Regulators are "working toward" a 14 April "open meeting" which would include producers who are in favor and against the move, economists, statisticians, regulators and other exports to discuss how it might be done, said Texas Railroad Commission member Ryan Sitton in an online presentation today.

If the commission and industry come up with "a recipe that looks good," it could happen fairly quickly, he said. Regulators could vote on implementing a production cut as soon as 21 April.

Such a move would be the first time Texas has limited production in decades.

Sitton presented new models which showed that the world is oversupplied by 18mn b/d of crude and will run out of storage in 72 days unless things change.

He also said that Texas has been having informal discussions with other states that are also considering limits in production. Sitton also floated the idea that pro-rationing could be tied to disaster declarations and would end once a crisis is over.

Texas Railroad Commission chairman Wayne Christian said in an op-ed last week that any action taken by Texas "must be done in lockstep with other oil producing states and nations, ensuring that they cut production at similar times and in similar amounts."

Pioneer Natural Resources and Parsley Energy filed a motion earlier this week asking the commission for a hearing on possible production limits.

The companies said that oil marketers, such as Plains Marketing, and other purchasers have started requesting that suppliers take steps to reduce oil production in response to the coronavirus pandemic. Because of this, the ability of producers to sell oil for the month of May is becoming increasingly difficult. This massive oil glut will quickly overrun available storage capacity and drive down oil prices to shut-in levels, threatening investment, especially in Texas, they said.

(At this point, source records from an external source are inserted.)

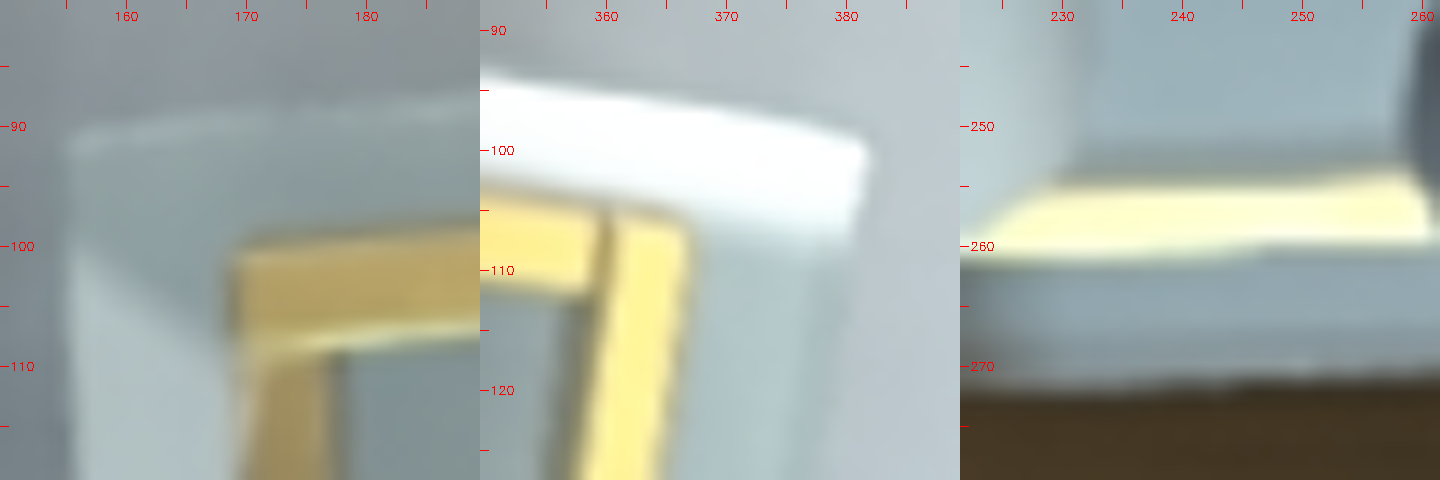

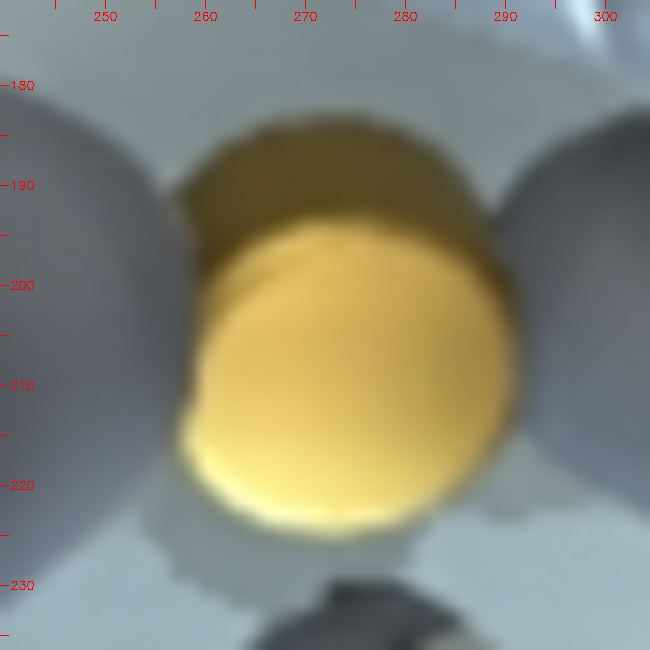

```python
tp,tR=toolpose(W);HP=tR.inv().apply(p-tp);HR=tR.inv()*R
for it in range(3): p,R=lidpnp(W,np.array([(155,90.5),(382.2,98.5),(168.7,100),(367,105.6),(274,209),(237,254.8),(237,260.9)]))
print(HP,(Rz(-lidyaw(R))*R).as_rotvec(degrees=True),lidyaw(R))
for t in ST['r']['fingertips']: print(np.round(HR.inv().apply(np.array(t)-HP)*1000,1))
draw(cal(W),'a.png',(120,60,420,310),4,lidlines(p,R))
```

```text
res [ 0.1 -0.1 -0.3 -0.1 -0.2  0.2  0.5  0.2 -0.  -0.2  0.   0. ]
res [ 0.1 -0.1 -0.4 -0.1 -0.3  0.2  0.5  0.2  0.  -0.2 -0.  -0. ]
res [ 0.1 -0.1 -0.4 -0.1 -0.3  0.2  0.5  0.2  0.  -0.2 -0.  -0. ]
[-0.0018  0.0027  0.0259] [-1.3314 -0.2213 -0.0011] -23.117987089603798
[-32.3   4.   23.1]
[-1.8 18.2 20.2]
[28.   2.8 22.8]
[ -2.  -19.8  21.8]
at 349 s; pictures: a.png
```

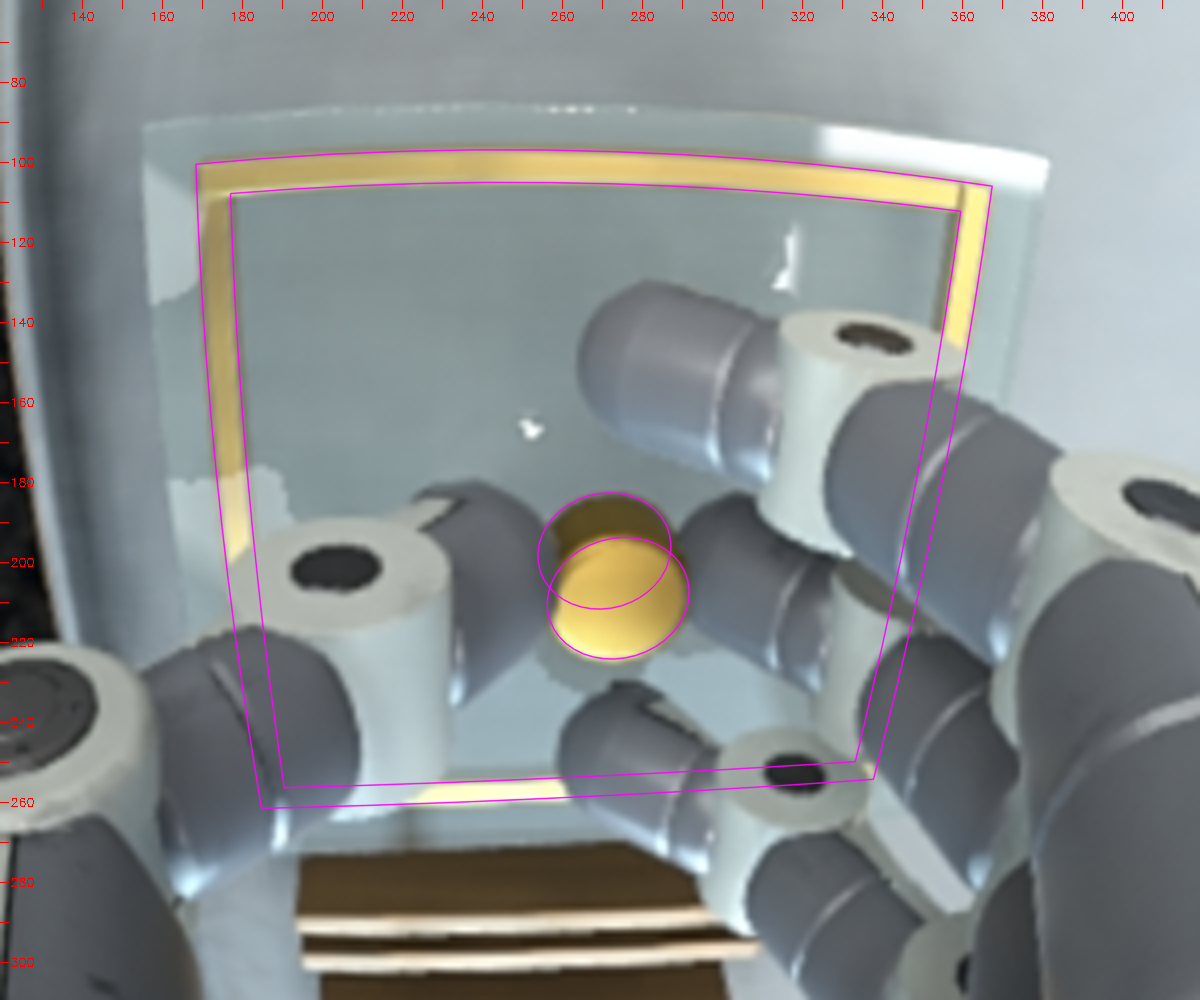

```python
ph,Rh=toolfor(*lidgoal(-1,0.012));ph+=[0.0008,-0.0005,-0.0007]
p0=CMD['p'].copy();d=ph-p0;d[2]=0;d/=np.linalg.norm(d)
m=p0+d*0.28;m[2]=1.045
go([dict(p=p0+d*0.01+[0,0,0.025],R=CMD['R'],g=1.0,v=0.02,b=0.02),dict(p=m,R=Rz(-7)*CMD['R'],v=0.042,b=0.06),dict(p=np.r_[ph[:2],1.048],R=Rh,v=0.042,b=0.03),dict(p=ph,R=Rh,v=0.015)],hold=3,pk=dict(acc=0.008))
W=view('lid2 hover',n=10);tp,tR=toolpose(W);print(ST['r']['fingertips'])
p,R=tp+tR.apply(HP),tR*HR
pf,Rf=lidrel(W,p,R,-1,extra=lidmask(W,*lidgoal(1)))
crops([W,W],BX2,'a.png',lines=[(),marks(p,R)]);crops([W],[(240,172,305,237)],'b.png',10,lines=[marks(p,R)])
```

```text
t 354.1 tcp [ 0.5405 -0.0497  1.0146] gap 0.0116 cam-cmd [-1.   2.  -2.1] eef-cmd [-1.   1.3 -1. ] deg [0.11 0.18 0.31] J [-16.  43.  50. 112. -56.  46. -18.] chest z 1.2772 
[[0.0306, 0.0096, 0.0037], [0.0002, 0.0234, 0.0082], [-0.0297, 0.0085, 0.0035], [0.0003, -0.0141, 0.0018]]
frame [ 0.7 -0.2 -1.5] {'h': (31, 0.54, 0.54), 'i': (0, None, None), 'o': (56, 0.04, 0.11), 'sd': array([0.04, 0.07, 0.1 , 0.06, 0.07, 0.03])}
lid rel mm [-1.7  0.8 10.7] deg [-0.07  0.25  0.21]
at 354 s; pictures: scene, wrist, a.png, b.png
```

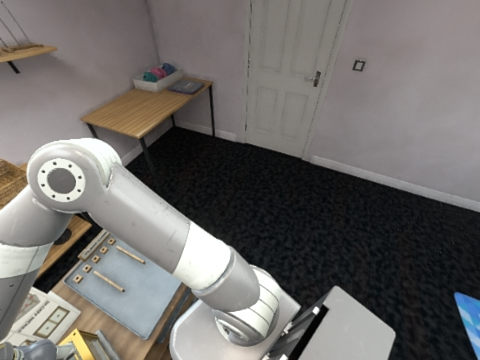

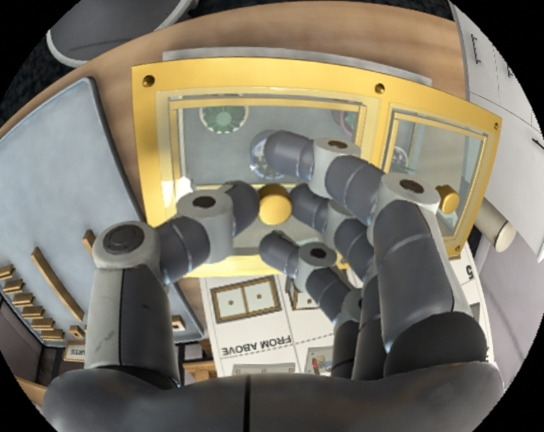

Texas in 1928 began to use pro-rationing to restrict state oil output to stabilize markets and prices. But the commission dropped the approach decades ago and allowed the state's producers to decide when to drill, an approach that has enabled Texas production to increase to more than 5.3mn b/d at the end of last year.

Overall US crude inventories are starting to swell. US crude stocks rose by 13.8mn bl to 469.2mn bl last week, the Energy Information Administration (EIA) said today. It marked the tenth consecutive week of builds and was the largest weekly increase since October 2016.